Держа ствол «люгера» в одной руке и промасленную тряпицу – в другой, я помолчала, а затем спросила:
– Значит, вы с ним были…
Эва шевельнула бровью.
– Ты потрясена?
– Нет, я тоже не святая.
Я огладила живот. В последние дни Маленькая Неурядица вела себя лучше: она по-прежнему забирала мою энергию, но утренняя тошнота почти прекратилась, а главное, смолк противный голосок.
– Рене привез меня в эту гостиницу. – Эва обвела взглядом комнату, словно силясь что-то рассмотреть. – Номер был, конечно, другой. Этакая каморка ему не годилась. Он снял лучшие апартаменты на четвертом этаже: большие окна, синие бархатные гардины, огромная кровать…
Я не стала спрашивать, что происходило на той кровати. Видимо, у Эвы была веская причина всю ночь не смыкать глаз, опасаясь кошмаров.
– Так, это у нас что? – Я перебирала части пистолета, под руководством Эвы смазанные ружейным маслом. – Значит, когда пришлось бежать из Лилля, Рене Борделон превратился в Рене дю Маласси. Потом и в Лиможе запахло жареным, и он снова скрылся. Как же ему это удавалось, если многих предателей переловили?

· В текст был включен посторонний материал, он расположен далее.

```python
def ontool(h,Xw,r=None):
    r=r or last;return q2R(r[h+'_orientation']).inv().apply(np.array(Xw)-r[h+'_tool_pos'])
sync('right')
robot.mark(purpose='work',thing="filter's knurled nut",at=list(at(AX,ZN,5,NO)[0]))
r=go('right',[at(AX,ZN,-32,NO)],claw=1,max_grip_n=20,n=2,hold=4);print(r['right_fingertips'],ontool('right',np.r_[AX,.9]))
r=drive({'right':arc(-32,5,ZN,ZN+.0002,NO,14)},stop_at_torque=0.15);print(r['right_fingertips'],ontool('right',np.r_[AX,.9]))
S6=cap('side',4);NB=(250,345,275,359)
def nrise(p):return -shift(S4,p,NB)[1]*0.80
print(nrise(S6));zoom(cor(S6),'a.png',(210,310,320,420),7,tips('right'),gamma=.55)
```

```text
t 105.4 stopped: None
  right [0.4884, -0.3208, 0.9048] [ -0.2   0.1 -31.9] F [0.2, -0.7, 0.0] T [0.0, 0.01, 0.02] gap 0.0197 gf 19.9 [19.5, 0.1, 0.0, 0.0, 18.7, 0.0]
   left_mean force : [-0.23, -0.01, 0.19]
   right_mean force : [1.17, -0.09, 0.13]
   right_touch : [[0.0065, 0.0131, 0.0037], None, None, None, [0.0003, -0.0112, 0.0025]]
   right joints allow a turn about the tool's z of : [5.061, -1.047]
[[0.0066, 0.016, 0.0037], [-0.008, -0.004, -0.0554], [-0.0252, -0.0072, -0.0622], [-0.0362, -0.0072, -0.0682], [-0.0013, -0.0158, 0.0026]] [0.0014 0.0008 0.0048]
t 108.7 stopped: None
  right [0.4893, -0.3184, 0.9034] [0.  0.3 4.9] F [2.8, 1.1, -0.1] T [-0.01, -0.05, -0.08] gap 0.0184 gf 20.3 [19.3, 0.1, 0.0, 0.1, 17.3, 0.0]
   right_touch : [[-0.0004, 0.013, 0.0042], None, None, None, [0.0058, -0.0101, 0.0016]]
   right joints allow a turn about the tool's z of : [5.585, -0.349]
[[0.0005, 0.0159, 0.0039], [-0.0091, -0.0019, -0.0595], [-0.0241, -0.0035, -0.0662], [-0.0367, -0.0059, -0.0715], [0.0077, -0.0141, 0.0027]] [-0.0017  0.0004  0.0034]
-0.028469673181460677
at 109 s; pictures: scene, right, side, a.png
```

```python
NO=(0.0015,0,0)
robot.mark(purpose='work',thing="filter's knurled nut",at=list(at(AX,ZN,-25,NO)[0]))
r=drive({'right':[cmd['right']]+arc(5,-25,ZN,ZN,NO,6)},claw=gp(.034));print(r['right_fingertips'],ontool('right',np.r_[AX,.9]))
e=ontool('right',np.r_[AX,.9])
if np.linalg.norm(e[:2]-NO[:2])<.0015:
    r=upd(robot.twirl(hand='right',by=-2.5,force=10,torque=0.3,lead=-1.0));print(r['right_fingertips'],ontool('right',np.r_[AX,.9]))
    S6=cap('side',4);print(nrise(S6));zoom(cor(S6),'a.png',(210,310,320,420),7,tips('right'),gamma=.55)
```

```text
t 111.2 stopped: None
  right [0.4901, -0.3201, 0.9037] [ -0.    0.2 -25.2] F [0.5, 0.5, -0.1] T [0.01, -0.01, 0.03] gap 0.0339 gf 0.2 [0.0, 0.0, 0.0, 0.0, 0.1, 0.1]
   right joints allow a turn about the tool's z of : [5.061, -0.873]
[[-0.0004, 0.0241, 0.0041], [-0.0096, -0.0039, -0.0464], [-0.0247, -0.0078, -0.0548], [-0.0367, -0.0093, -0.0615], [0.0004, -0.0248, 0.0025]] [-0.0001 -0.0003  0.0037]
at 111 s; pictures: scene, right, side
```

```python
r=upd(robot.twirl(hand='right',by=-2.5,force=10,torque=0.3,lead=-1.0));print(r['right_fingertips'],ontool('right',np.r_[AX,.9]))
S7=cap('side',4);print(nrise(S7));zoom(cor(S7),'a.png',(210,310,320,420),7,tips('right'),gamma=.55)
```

Я вспомнила газетные снимки, на которых коллаборационистов, мужчин и женщин, подвергали унижению, а то и обходились с ними круче. Та старуха не зря помянула фонарные столбы.
– Он был совсем не дурак. – Эва отставила масленку. – Он угождал власть имущим, однако помнил, что они могут потерпеть поражение. У него всегда имелось место, куда можно сбежать, прихватив свои деньги, и под новым именем все начать заново. Лилль, потом Лимож. – Эва смолкла, задумавшись. – Наверное, он уже планировал побег, когда в пятнадцатом году привез меня сюда. Я об этом не догадывалась, ведь он сказал, что присматривает место для второго ресторана. Я думала, он хочет расширить дело. Видимо, Рене о том и не помышлял, но подыскивал место для новой жизни, если вдруг возникнет такая необходимость. И она возникла.
– Хм. – Я вся перепачкалась в смазке, но процесс меня увлек. Наверное, я бы вряд ли прогуливала уроки домоводства, если б на них вместо выпечки бисквитов учили разбирать оружие. – Знаете, Рене Борделон и Рене дю Маласси отличаются не только именем.
– Чем же еще?
– Готовностью нажать спусковой крючок. – Я глянула на эту деталь пистолета, в разобранном виде совсем не страшного. – По вашим рассказам, Борделон брезговал грязной работой. Поймав на воровстве вашего предшественника, он подвел его под расстрел, который исполнили немцы. А вот дю Маласси не замешкался собственноручно спустить курок.
– Перейти эту грань неп-просто, – согласилась Эва.
Похоже, она знала, о чем говорит.
– Почему же он так изменился? Что превратило его из эстета барышника… – Я припомнила, как выразилась старуха. – …в элегантного убийцу?
Эва криво усмехнулась.
– Полагаю, я.
В уравнении возникла неизвестная величина, но расспросить о ней я не успела – жестом приказав собрать пистолет, Эва замкнулась. Я сменила тактику:
– Как же вы его разыщете? Наверняка у него опять другое имя. – Я закрепила ствол. – Куда он мог смыться из Лиможа?
Меня до мурашек будоражила мысль, что речь не просто о жадном до наживы старом враге, но об убийце.